En Alberta, où la bulle pétrolière des dernières années s’est brusquement dégonflée, «les causes de cette grande croissance ont été une immigration forte et une forte migration interne des gens qui partent d’autres provinces et qui vont s’établir là», précise-t-elle.

Il est difficile de dire si la ruée vers l’ouest se poursuivra si le prix du baril ne remonte pas.
Mais chose certaine, entre 2011 et 2016, ce nouveau paradigme a accentué le déclin du poids démographique du Québec. En 1966, plus du quart de la population (28,9%) résidait au Québec. Quarante ans plus tard, cette proportion est passée à 23,2%.

«La croissance du Québec est plus basse que la croissance nationale, et ce qu’on voit, c’est que la migration interne est plus faible, note Mme Denis. Il y a moins de personnes qui viennent s’établir au Québec que dans les provinces de l’Ouest.»

La population québécoise continue malgré tout de croître, ce qui n’est pas le cas de celle du Nouveau-Brunswick, seule province à afficher un déficit démographique. Entre 2011 et 2016, la population y a fléchi de 0,5%.

«Le changement observé dans le taux de croissance est lié à des pertes plus importantes au chapitre des migrations interprovinciales; des gens qui partent du Nouveau-Brunswick et vont s’établir ailleurs au Canada», explique la porte-parole de l’agence fédérale.

C’est le Nunavut qui remporte la palme de la plus forte croissance. Grâce à un taux de fécondité largement supérieur à la moyenne (2,9 enfants par femme comparativement à 1,6 à l’échelle nationale), le territoire créé en 1999 peut se targuer de compter (légèrement) plus d’habitants que le Yukon en 2016.

Les trois territoires septentrionaux demeurent cependant très peu densément peuplés. C’est près de la frontière avec les États-Unis que la vaste majorité de la population élit domicile: en 2016, deux personnes sur trois vivaient à moins de 100 kilomètres de ladite frontière.

Il faut dire que plusieurs agglomérations sont situées dans cette zone géographique qui ne représente que 4% de l’ensemble du territoire canadien. S’y trouvent notamment les trois centres urbains les plus peuplés au Canada, soit Toronto, Montréal et Vancouver.

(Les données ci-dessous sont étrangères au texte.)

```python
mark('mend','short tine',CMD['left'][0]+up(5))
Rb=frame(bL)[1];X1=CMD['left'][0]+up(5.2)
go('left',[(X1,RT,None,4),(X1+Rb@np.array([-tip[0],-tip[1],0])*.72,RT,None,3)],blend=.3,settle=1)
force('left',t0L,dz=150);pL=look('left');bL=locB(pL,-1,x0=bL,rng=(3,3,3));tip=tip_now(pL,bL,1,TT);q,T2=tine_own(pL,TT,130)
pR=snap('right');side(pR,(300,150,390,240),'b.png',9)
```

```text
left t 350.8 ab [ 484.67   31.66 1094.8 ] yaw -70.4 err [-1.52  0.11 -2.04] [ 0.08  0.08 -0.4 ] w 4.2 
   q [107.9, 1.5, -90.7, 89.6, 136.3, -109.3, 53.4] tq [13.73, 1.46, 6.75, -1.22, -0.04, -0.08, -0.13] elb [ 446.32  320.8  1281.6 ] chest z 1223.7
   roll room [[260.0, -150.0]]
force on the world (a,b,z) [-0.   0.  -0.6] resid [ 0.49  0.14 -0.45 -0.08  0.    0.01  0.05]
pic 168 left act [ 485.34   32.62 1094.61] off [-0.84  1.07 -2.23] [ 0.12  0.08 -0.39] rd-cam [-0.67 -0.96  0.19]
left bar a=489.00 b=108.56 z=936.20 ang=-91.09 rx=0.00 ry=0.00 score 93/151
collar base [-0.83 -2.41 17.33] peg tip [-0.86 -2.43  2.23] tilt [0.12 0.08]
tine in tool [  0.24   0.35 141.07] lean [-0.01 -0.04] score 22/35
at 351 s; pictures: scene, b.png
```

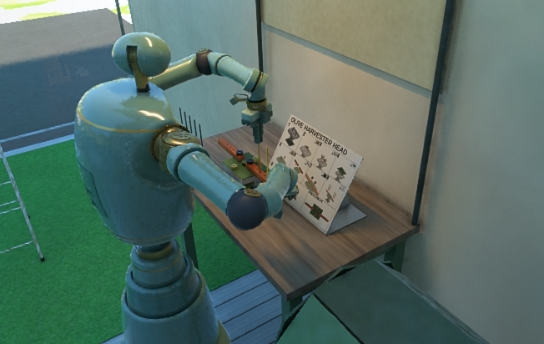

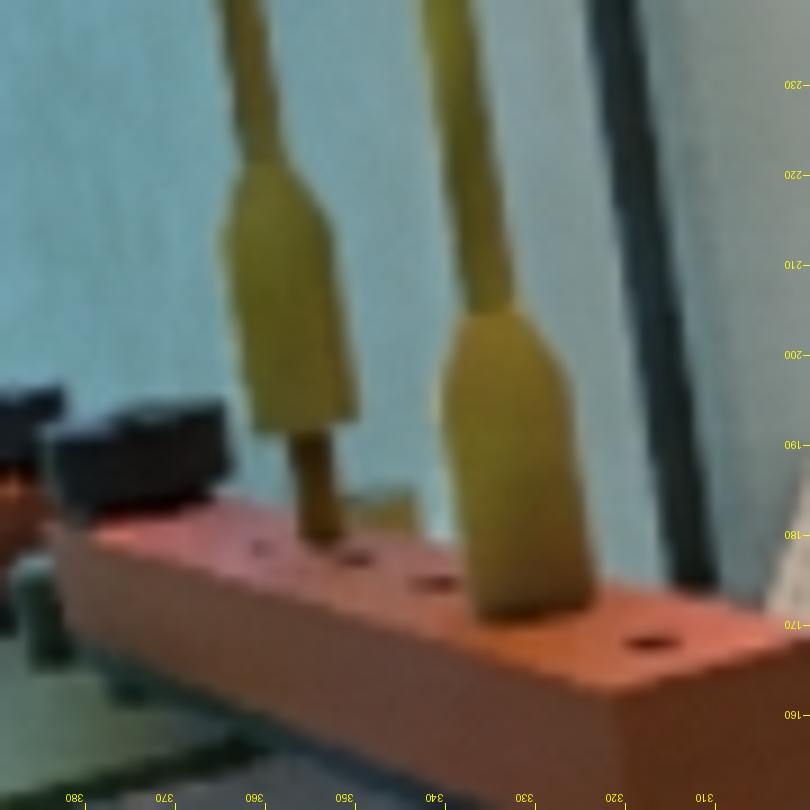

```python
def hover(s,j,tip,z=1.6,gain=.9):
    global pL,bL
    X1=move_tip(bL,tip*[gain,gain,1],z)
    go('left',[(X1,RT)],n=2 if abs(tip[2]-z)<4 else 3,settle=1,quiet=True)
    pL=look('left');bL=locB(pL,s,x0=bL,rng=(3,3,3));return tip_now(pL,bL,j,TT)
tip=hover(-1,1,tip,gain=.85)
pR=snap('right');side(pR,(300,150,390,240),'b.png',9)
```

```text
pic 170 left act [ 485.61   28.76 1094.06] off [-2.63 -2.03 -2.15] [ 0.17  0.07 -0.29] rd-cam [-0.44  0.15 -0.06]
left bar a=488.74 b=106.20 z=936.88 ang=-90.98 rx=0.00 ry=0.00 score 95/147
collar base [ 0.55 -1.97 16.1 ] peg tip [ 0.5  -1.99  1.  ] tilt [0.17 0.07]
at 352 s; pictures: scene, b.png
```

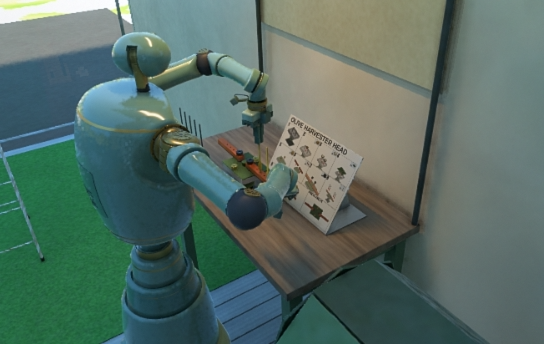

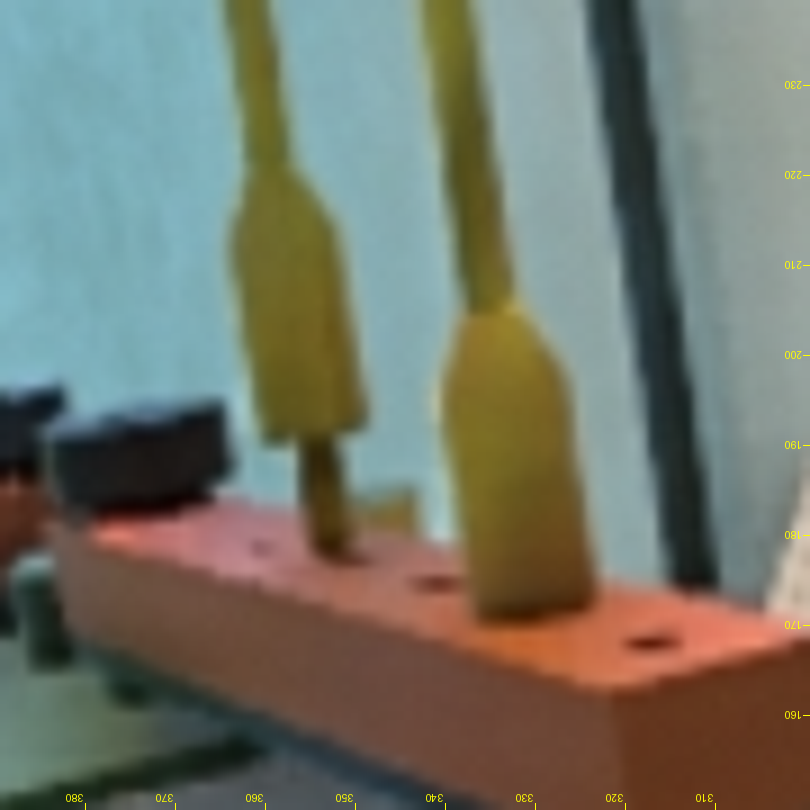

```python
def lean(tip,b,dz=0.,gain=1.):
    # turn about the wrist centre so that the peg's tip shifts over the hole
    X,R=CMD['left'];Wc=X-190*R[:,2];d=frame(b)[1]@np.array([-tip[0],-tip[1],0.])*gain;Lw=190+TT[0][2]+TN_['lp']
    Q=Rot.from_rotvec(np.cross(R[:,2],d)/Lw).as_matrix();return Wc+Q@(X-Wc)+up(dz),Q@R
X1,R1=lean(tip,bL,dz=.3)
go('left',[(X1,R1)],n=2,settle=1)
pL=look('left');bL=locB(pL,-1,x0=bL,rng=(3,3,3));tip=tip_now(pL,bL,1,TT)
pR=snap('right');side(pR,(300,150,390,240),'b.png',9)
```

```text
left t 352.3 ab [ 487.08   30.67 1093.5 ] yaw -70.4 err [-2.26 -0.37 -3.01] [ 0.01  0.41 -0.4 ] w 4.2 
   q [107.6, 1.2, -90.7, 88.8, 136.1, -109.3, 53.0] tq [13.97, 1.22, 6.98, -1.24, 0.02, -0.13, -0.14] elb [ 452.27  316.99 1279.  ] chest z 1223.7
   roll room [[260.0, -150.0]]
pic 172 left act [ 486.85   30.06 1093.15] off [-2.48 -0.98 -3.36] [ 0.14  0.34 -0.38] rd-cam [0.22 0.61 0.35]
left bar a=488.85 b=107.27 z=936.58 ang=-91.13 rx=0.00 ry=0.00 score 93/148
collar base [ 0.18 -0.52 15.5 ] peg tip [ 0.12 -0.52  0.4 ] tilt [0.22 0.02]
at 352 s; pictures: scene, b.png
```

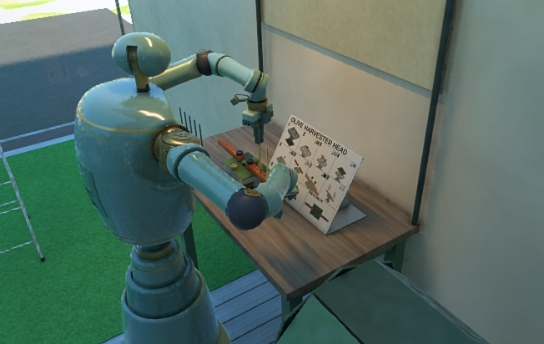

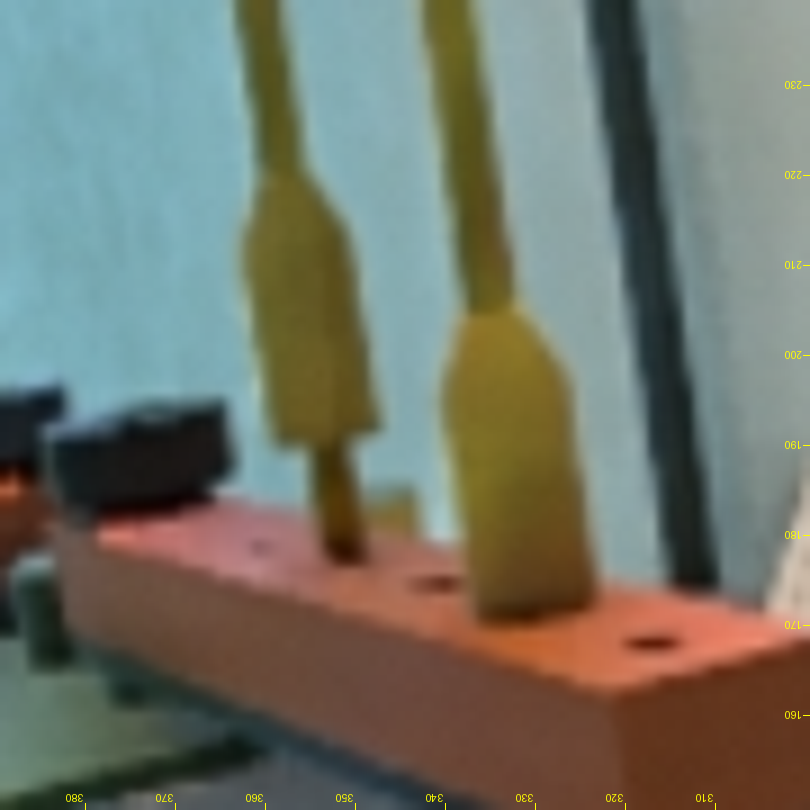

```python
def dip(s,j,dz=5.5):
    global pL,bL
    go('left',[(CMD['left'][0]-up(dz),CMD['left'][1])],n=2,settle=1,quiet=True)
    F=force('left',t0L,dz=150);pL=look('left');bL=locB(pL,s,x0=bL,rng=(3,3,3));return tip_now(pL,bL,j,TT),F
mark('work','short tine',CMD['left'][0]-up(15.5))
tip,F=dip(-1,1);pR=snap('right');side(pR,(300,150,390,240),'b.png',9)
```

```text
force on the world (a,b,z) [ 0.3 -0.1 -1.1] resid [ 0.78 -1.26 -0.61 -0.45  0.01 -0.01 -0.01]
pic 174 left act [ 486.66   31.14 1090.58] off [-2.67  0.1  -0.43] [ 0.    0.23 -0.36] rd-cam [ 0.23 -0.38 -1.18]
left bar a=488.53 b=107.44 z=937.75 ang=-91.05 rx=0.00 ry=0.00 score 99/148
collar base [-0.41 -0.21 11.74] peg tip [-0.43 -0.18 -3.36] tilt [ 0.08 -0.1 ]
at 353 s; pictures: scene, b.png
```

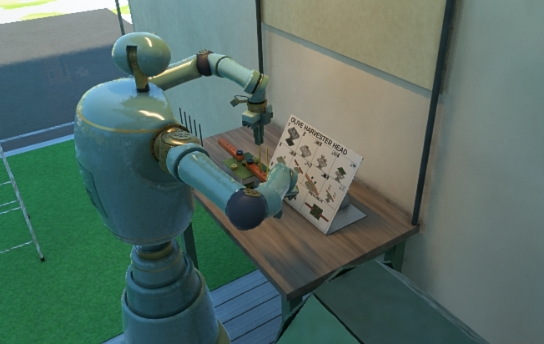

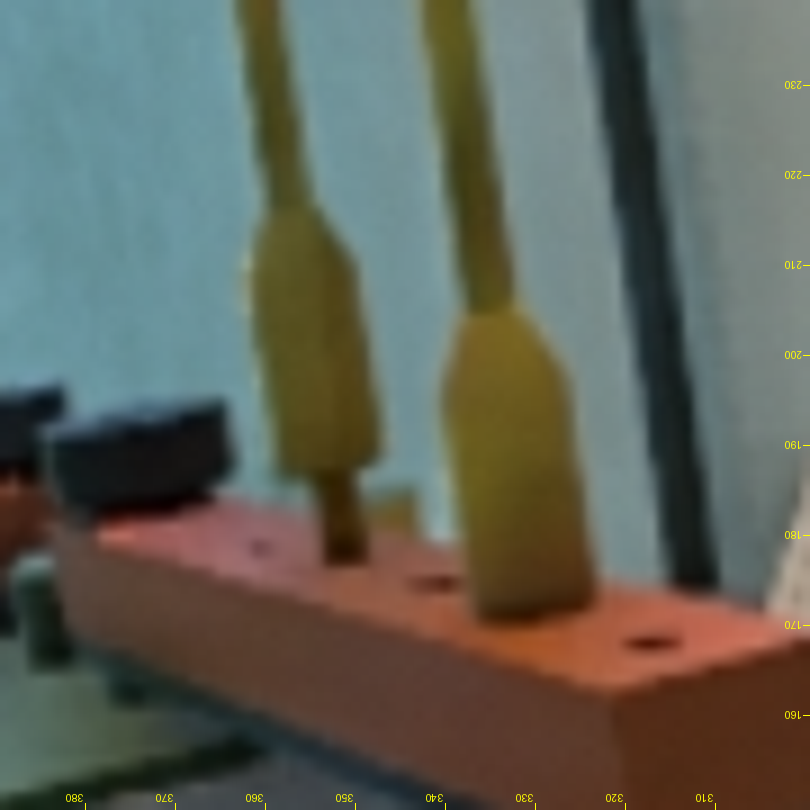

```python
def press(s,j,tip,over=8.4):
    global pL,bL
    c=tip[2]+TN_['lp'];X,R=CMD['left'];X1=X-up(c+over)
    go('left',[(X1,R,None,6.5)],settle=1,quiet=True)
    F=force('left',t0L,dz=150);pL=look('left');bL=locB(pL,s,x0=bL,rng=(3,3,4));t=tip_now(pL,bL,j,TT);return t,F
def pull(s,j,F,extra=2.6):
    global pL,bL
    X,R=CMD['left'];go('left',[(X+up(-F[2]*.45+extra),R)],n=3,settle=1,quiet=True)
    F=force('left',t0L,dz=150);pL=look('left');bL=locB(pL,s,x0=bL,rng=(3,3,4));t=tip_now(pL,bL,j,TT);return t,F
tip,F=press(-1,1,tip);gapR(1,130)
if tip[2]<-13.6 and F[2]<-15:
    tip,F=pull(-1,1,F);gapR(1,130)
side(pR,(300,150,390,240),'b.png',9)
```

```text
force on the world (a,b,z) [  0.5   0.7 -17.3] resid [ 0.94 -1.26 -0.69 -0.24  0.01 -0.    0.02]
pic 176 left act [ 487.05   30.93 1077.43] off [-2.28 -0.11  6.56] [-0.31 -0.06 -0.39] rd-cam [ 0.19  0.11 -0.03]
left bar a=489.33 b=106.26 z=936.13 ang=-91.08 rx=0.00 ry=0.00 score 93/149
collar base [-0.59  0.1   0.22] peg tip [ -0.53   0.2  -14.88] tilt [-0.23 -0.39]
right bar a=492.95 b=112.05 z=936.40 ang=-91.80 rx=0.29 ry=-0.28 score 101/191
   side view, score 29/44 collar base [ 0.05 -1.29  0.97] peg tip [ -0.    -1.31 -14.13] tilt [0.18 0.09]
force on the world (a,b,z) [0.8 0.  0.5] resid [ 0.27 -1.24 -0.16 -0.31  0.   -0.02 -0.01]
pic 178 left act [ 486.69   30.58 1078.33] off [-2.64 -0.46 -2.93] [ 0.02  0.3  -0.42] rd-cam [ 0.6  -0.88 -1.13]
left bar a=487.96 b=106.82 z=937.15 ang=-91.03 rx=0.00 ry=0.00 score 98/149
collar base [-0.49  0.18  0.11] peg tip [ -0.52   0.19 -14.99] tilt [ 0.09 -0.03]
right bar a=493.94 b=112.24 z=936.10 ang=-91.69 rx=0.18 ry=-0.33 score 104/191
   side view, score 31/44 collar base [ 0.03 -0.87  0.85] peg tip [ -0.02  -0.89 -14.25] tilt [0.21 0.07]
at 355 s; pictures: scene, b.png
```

Ces régions métropolitaines sont le lieu de résidence de plus du tiers (35,5%) des Canadiens. Toronto arrive première avec ses 5 928 040 habitants, suivie de Montréal qui, pour la première fois au recensement, dépasse la barre des quatre millions d’habitants.

La moitié de la population du Québec (4 098 927) s’agglutine dans la métropole et ses banlieues. Le taux de croissance de la population dans cette région, qui atteint 4,2%, est supérieur de 0,9% à la moyenne québécoise.

Le phénomène de l’étalement urbain est ici à l’œuvre, plusieurs municipalités situées près de la limite des couronnes de Montréal ayant montré des taux de croissance démographiques élevés entre 2011 et 2016.

Mais dans la région montréalaise comme ailleurs au pays, l’immigration joue aussi dans la balance.
«Les deux tiers de la croissance de la population sont dus à l’immigration, et on sait que les immigrants vont plus s’établir dans les grands centres», fait remarquer Johanne Denis. L’immigration «contribue beaucoup» à l’urbanisation grandissante du Canada, signale-t-elle.

On est cependant bien loin, à Montréal, d’avoir constaté une explosion démographique aussi fulgurante que dans les deux principales villes albertaines, qui dominent leurs rivales de partout au pays : la région de la ville de Calgary a enregistré une croissance de 14,6%, et celle de la capitale, Edmonton, de 13,9%.

À l’inverse, la région de la ville néo-brunswickoise de Saint-Jean s’est vidée de ses habitants. Entre 2011 et 2016, la population y a diminué de 2,2%, alors qu’elle avait pourtant enregistré un bond de 4,4% au cycle de recensement précédent, entre 2006 et 2011.

L’agence fédérale dévoilait mercredi matin les premières données brutes tirées du recensement réalisé en 2016, année qui marquait le retour du formulaire long obligatoire qui avait été aboli sous le précédent gouvernement conservateur.
Au cours des prochains mois, Statistique Canada révélera une série d’autres trouvailles concernant l’âge, la scolarité, l’immigration ou encore la langue, entre autres indicateurs, qui permettront de brosser un portrait de la société canadienne.